京都府感染症情報センターからのコメント(2017年第16週:4月17~23日)、No.256

京都小児重症患者診療情報システム管理部 長村敏生

 

感染性胃腸炎の京都府全体での定点当たり報告数が6.30件と増加しています。

流行性耳下腺炎、A群溶血レンサ球菌咽頭炎、咽頭結膜熱(プール熱)、突発性発疹の発生数にも特に変化はありません。

インフルエンザは定点あたり2.60件と先週と変わらず、散発的な発生がみられています。流行が終わったと考えず、手洗い・うがいに留意してください。
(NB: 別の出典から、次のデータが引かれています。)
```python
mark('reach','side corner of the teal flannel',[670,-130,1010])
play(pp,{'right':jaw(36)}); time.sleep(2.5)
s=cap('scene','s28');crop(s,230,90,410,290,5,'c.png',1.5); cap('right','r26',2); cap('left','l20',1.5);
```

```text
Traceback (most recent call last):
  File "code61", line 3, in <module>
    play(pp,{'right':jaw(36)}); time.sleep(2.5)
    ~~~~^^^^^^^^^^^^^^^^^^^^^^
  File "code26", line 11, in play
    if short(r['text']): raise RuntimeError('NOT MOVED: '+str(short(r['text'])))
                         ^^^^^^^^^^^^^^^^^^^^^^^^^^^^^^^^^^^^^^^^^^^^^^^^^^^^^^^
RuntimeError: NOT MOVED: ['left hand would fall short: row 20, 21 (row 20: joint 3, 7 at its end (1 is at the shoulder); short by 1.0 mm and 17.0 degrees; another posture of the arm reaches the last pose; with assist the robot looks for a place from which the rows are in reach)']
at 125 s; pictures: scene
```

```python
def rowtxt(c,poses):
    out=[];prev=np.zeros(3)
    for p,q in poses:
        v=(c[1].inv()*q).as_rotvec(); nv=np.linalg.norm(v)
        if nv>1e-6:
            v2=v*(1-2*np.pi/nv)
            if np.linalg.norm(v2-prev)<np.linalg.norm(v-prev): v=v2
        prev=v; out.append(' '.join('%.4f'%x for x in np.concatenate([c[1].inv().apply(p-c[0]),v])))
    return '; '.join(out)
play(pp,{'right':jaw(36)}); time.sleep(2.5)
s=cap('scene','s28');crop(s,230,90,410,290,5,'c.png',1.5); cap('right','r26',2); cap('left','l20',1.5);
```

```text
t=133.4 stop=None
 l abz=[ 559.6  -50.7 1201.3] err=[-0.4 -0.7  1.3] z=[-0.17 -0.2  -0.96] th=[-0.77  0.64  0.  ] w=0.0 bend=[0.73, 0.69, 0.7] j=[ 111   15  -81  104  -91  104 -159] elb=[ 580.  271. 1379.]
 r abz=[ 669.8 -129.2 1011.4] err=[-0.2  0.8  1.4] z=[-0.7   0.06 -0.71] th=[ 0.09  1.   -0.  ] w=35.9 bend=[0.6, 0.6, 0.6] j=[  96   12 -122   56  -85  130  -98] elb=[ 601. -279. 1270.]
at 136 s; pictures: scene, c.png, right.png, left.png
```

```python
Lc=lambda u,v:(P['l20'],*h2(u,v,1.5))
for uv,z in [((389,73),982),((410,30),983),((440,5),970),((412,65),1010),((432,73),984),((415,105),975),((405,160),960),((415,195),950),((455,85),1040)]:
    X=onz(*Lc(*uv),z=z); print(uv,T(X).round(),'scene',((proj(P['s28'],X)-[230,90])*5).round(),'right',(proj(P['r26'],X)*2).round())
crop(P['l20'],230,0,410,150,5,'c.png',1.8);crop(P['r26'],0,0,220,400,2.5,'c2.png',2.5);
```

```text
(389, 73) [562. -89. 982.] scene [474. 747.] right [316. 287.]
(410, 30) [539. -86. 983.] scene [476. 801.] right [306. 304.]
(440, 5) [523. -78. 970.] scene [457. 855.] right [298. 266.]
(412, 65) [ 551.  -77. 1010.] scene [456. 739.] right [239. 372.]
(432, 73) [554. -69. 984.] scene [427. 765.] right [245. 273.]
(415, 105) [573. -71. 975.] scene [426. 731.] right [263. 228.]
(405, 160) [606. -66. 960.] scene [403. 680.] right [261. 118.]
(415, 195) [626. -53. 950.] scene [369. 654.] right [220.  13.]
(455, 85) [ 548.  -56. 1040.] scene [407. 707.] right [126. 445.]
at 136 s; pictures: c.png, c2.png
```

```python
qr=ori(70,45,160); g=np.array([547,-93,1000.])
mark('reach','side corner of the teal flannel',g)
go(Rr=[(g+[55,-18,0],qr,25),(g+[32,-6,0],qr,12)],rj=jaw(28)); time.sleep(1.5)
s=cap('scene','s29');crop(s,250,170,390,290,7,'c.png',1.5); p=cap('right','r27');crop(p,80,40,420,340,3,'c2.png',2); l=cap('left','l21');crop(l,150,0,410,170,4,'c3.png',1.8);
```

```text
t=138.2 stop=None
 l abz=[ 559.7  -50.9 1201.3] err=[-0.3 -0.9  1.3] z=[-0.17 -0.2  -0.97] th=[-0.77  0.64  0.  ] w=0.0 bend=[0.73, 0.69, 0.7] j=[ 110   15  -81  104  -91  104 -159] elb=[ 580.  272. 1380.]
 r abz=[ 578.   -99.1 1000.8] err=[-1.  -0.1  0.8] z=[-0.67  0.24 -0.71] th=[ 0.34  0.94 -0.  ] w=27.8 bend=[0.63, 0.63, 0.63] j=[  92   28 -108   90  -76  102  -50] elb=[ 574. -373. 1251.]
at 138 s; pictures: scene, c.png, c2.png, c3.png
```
全数報告対象の感染症は結核が13件、侵襲性肺炎球菌感染症が1件報告されました。 また、基幹定点の報告として無菌性髄膜炎が1件、ロタウイルスによる感染性胃腸炎が3件、眼科では流行性角結膜炎が7件報告されています。

先週、京都市内において海外渡航者が帰国後腸チフスを発症した旨の届出がありました。腸チフス・パラチフスは現在でも日本を除く東アジア、東南アジア、インド亜大陸、中東、東欧、中南米、アフリカなどにまん延し、流行を繰り返しています。衛生状態の改善により、日本で発生するほとんどの症例は海外からの輸入感染症です。

10~14 日の潜伏期の後に39~40℃の発熱で発症し、比較的徐脈バラ疹脾腫が3主徴とされています。原因菌はSalmonella Typhiであり、ニューキノロン系の抗生物質が第一選択となります。しかし、近年では薬剤耐性チフス菌が分離されており、対応がとられています。

チフス菌・パラチフス菌は人間にのみ感染し、病気を起こします。そのため、人の糞便で汚染された食物や水が媒介して感染します。海外渡航時には生水や生肉の飲食を避け、帰国後発熱や下痢などの体調不良があった際はすぐに医療機関を受診してください。